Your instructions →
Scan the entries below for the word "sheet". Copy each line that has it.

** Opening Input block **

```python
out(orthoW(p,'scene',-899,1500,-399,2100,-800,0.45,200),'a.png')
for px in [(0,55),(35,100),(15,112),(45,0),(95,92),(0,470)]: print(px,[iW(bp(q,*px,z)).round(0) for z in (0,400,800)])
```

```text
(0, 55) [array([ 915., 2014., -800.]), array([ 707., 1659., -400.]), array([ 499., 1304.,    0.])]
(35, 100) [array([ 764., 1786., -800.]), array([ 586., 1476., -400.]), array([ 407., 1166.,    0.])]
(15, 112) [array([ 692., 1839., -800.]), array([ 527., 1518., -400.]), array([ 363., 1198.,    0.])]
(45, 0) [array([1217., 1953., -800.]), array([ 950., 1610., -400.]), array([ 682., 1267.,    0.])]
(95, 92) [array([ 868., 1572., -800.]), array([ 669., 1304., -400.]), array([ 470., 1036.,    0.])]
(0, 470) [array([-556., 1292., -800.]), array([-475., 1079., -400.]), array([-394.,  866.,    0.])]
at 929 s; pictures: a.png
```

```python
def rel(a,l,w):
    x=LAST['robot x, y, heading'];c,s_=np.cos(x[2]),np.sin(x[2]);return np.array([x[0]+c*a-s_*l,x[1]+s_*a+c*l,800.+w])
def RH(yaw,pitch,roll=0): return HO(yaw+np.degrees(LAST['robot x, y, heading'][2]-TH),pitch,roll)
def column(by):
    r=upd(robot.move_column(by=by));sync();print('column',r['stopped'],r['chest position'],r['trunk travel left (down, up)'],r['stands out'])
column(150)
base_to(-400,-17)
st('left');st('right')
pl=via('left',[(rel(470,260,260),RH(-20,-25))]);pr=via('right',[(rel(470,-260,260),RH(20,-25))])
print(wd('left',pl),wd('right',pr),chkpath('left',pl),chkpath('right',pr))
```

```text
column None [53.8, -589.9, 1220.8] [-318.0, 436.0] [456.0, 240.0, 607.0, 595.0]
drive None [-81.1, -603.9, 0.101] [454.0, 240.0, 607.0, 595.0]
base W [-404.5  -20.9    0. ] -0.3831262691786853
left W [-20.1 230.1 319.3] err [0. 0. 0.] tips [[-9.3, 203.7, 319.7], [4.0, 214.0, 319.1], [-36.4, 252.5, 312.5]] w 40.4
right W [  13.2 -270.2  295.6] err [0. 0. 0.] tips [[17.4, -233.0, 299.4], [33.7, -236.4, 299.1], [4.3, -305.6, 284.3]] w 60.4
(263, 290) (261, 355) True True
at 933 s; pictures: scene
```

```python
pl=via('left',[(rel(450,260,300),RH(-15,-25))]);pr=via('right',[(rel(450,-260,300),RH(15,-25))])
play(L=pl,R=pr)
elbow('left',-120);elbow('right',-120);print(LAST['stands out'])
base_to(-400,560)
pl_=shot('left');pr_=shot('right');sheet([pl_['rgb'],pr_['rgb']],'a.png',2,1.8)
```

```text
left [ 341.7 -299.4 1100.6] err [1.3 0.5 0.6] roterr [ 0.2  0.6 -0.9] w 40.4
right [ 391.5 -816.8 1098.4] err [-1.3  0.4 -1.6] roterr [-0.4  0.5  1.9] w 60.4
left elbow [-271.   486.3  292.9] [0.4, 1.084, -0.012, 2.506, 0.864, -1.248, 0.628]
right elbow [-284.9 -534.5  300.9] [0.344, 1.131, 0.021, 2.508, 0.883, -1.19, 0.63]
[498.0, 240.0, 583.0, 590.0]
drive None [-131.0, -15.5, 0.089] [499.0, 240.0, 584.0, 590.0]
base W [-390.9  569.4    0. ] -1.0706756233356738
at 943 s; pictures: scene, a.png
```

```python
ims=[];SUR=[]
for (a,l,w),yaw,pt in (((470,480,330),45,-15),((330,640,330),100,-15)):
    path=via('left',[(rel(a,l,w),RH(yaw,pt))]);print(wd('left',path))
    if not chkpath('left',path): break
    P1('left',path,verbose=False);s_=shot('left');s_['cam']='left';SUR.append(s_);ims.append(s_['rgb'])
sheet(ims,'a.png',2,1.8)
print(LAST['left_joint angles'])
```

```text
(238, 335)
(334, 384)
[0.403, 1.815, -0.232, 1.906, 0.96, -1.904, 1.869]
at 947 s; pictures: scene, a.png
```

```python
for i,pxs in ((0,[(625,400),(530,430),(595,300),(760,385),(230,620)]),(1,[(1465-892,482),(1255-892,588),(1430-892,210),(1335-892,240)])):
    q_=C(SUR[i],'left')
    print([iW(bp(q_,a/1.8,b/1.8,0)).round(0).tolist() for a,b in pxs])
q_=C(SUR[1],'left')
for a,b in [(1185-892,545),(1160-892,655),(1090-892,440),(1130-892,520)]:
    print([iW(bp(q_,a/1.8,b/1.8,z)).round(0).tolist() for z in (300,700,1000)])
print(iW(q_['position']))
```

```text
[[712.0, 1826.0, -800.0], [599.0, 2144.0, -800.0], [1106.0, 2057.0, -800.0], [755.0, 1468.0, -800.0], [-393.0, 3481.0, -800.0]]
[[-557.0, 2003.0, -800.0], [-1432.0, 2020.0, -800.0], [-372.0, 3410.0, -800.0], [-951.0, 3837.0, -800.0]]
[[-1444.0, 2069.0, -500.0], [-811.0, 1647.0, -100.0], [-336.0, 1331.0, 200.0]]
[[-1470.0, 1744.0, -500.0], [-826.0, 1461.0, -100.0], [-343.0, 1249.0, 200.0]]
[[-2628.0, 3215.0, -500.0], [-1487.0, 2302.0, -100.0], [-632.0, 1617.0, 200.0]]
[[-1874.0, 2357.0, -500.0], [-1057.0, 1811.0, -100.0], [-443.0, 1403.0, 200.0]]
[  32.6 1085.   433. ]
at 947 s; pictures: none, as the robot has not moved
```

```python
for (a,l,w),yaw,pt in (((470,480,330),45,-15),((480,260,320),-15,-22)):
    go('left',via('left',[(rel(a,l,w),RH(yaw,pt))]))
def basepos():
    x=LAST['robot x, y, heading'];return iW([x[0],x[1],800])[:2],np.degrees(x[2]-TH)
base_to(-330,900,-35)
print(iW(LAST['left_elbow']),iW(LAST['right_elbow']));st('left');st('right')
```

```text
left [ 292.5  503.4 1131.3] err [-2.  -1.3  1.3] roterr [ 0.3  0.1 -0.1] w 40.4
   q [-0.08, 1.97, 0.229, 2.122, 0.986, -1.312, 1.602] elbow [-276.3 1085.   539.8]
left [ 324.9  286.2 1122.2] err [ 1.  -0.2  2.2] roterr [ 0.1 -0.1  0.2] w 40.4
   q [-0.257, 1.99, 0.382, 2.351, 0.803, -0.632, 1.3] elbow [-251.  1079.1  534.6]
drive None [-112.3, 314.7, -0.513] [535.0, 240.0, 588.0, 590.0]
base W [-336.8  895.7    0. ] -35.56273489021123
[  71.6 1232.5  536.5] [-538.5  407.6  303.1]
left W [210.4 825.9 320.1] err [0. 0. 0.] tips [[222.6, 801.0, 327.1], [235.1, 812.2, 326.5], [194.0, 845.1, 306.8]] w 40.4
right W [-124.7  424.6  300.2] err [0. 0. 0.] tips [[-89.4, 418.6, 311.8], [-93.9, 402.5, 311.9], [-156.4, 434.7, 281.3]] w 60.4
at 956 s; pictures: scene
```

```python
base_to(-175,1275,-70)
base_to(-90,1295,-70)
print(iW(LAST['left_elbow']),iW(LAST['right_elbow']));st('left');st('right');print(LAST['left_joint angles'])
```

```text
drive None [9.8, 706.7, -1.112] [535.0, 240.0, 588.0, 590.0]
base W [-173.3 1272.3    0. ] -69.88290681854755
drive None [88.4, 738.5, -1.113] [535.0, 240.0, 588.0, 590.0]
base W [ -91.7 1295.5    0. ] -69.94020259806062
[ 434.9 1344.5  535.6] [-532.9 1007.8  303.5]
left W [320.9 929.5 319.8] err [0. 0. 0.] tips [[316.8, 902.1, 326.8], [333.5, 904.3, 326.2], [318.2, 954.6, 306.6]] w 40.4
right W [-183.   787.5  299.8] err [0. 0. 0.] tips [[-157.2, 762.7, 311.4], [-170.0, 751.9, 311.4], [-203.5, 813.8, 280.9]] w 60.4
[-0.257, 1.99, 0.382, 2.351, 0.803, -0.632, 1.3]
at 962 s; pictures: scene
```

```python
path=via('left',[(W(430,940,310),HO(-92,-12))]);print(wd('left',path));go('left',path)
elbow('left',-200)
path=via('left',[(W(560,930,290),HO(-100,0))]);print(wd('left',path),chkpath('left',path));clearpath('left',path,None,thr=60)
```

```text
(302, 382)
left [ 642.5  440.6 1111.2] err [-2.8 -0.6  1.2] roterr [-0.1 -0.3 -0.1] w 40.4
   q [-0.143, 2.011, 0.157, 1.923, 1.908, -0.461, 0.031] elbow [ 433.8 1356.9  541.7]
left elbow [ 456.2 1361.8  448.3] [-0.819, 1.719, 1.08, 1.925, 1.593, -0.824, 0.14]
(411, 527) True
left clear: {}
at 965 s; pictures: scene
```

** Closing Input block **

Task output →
pl_=shot('left');pr_=shot('right');sheet([pl_['rgb'],pr_['rgb']],'a.png',2,1.8)
sheet(ims,'a.png',2,1.8)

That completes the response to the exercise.